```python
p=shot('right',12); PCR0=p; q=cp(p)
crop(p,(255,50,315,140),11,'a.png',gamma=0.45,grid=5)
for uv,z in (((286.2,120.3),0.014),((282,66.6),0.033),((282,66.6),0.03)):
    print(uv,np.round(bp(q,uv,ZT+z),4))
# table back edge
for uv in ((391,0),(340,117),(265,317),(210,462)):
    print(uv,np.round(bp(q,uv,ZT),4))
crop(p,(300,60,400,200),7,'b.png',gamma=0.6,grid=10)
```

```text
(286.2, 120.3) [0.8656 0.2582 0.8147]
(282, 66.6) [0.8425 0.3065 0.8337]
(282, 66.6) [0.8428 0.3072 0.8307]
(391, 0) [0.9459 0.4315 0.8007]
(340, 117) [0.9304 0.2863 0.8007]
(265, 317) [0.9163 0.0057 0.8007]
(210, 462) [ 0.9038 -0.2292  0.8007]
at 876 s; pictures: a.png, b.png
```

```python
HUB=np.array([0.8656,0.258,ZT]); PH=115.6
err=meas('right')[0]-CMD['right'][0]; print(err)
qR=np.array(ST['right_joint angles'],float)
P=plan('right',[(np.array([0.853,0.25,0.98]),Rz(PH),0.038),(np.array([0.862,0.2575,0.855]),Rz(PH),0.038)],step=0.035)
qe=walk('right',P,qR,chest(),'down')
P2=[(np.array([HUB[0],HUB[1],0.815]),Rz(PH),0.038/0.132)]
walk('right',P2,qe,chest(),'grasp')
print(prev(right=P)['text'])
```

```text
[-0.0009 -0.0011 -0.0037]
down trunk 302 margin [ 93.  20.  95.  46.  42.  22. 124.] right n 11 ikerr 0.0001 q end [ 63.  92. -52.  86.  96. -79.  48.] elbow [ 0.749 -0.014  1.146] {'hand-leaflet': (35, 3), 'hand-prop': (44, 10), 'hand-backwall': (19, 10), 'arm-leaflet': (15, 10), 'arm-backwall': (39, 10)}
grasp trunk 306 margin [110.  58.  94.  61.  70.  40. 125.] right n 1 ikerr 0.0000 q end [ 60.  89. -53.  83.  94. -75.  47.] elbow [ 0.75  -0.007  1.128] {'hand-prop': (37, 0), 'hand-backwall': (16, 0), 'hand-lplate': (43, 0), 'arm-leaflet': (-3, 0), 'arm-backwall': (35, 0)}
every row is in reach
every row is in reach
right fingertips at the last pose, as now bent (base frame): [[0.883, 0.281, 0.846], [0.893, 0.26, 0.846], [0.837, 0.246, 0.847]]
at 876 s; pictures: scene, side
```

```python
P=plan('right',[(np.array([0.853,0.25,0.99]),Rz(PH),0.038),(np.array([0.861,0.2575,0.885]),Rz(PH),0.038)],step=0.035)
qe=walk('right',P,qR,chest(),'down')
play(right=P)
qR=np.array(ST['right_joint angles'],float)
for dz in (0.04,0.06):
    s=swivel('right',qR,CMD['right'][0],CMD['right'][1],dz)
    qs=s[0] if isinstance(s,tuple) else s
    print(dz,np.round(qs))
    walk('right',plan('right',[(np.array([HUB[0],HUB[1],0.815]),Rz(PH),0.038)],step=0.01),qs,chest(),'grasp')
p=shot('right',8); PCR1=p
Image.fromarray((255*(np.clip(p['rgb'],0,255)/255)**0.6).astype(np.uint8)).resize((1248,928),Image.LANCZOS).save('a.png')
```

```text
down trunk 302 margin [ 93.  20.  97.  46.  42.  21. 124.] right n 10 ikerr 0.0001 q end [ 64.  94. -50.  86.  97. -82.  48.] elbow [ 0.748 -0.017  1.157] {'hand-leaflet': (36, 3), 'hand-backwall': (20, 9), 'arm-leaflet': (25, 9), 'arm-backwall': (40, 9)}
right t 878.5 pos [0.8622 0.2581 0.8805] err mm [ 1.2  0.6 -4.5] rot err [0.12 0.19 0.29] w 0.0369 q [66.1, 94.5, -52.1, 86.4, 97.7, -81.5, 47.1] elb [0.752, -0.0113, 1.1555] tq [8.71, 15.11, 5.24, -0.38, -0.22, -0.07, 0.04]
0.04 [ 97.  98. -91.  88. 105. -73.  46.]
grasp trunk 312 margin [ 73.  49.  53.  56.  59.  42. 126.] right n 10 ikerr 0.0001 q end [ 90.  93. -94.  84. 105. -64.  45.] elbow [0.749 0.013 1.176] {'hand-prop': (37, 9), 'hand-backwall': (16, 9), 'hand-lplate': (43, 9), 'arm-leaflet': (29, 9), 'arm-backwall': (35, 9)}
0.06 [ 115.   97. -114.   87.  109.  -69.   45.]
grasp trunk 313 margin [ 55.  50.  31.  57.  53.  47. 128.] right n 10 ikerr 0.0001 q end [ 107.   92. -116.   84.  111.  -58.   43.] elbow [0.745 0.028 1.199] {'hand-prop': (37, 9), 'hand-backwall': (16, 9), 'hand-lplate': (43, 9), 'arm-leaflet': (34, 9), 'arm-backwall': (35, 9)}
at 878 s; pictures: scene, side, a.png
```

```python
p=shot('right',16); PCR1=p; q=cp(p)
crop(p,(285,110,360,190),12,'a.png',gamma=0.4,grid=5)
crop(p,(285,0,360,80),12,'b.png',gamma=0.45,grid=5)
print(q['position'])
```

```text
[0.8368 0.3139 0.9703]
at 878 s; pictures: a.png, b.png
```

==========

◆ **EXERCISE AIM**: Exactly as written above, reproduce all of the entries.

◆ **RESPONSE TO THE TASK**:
```python
p=shot('right',12); PCR0=p; q=cp(p)
crop(p,(255,50,315,140),11,'a.png',gamma=0.45,grid=5)
for uv,z in (((286.2,120.3),0.014),((282,66.6),0.033),((282,66.6),0.03)):
    print(uv,np.round(bp(q,uv,ZT+z),4))
# table back edge
for uv in ((391,0),(340,117),(265,317),(210,462)):
    print(uv,np.round(bp(q,uv,ZT),4))
crop(p,(300,60,400,200),7,'b.png',gamma=0.6,grid=10)
```

```text
(286.2, 120.3) [0.8656 0.2582 0.8147]
(282, 66.6) [0.8425 0.3065 0.8337]
(282, 66.6) [0.8428 0.3072 0.8307]
(391, 0) [0.9459 0.4315 0.8007]
(340, 117) [0.9304 0.2863 0.8007]
(265, 317) [0.9163 0.0057 0.8007]
(210, 462) [ 0.9038 -0.2292  0.8007]
at 876 s; pictures: a.png, b.png
```

```python
HUB=np.array([0.8656,0.258,ZT]); PH=115.6
err=meas('right')[0]-CMD['right'][0]; print(err)
qR=np.array(ST['right_joint angles'],float)
P=plan('right',[(np.array([0.853,0.25,0.98]),Rz(PH),0.038),(np.array([0.862,0.2575,0.855]),Rz(PH),0.038)],step=0.035)
qe=walk('right',P,qR,chest(),'down')
P2=[(np.array([HUB[0],HUB[1],0.815]),Rz(PH),0.038/0.132)]
walk('right',P2,qe,chest(),'grasp')
print(prev(right=P)['text'])
```

```text
[-0.0009 -0.0011 -0.0037]
down trunk 302 margin [ 93.  20.  95.  46.  42.  22. 124.] right n 11 ikerr 0.0001 q end [ 63.  92. -52.  86.  96. -79.  48.] elbow [ 0.749 -0.014  1.146] {'hand-leaflet': (35, 3), 'hand-prop': (44, 10), 'hand-backwall': (19, 10), 'arm-leaflet': (15, 10), 'arm-backwall': (39, 10)}
grasp trunk 306 margin [110.  58.  94.  61.  70.  40. 125.] right n 1 ikerr 0.0000 q end [ 60.  89. -53.  83.  94. -75.  47.] elbow [ 0.75  -0.007  1.128] {'hand-prop': (37, 0), 'hand-backwall': (16, 0), 'hand-lplate': (43, 0), 'arm-leaflet': (-3, 0), 'arm-backwall': (35, 0)}
every row is in reach
every row is in reach
right fingertips at the last pose, as now bent (base frame): [[0.883, 0.281, 0.846], [0.893, 0.26, 0.846], [0.837, 0.246, 0.847]]
at 876 s; pictures: scene, side
```

```python
P=plan('right',[(np.array([0.853,0.25,0.99]),Rz(PH),0.038),(np.array([0.861,0.2575,0.885]),Rz(PH),0.038)],step=0.035)
qe=walk('right',P,qR,chest(),'down')
play(right=P)
qR=np.array(ST['right_joint angles'],float)
for dz in (0.04,0.06):
    s=swivel('right',qR,CMD['right'][0],CMD['right'][1],dz)
    qs=s[0] if isinstance(s,tuple) else s
    print(dz,np.round(qs))
    walk('right',plan('right',[(np.array([HUB[0],HUB[1],0.815]),Rz(PH),0.038)],step=0.01),qs,chest(),'grasp')
p=shot('right',8); PCR1=p
Image.fromarray((255*(np.clip(p['rgb'],0,255)/255)**0.6).astype(np.uint8)).resize((1248,928),Image.LANCZOS).save('a.png')
```

```text
down trunk 302 margin [ 93.  20.  97.  46.  42.  21. 124.] right n 10 ikerr 0.0001 q end [ 64.  94. -50.  86.  97. -82.  48.] elbow [ 0.748 -0.017  1.157] {'hand-leaflet': (36, 3), 'hand-backwall': (20, 9), 'arm-leaflet': (25, 9), 'arm-backwall': (40, 9)}
right t 878.5 pos [0.8622 0.2581 0.8805] err mm [ 1.2  0.6 -4.5] rot err [0.12 0.19 0.29] w 0.0369 q [66.1, 94.5, -52.1, 86.4, 97.7, -81.5, 47.1] elb [0.752, -0.0113, 1.1555] tq [8.71, 15.11, 5.24, -0.38, -0.22, -0.07, 0.04]
0.04 [ 97.  98. -91.  88. 105. -73.  46.]
grasp trunk 312 margin [ 73.  49.  53.  56.  59.  42. 126.] right n 10 ikerr 0.0001 q end [ 90.  93. -94.  84. 105. -64.  45.] elbow [0.749 0.013 1.176] {'hand-prop': (37, 9), 'hand-backwall': (16, 9), 'hand-lplate': (43, 9), 'arm-leaflet': (29, 9), 'arm-backwall': (35, 9)}
0.06 [ 115.   97. -114.   87.  109.  -69.   45.]
grasp trunk 313 margin [ 55.  50.  31.  57.  53.  47. 128.] right n 10 ikerr 0.0001 q end [ 107.   92. -116.   84.  111.  -58.   43.] elbow [0.745 0.028 1.199] {'hand-prop': (37, 9), 'hand-backwall': (16, 9), 'hand-lplate': (43, 9), 'arm-leaflet': (34, 9), 'arm-backwall': (35, 9)}
at 878 s; pictures: scene, side, a.png
```

```python
p=shot('right',16); PCR1=p; q=cp(p)
crop(p,(285,110,360,190),12,'a.png',gamma=0.4,grid=5)
crop(p,(285,0,360,80),12,'b.png',gamma=0.45,grid=5)
print(q['position'])
```

```text
[0.8368 0.3139 0.9703]
at 878 s; pictures: a.png, b.png
```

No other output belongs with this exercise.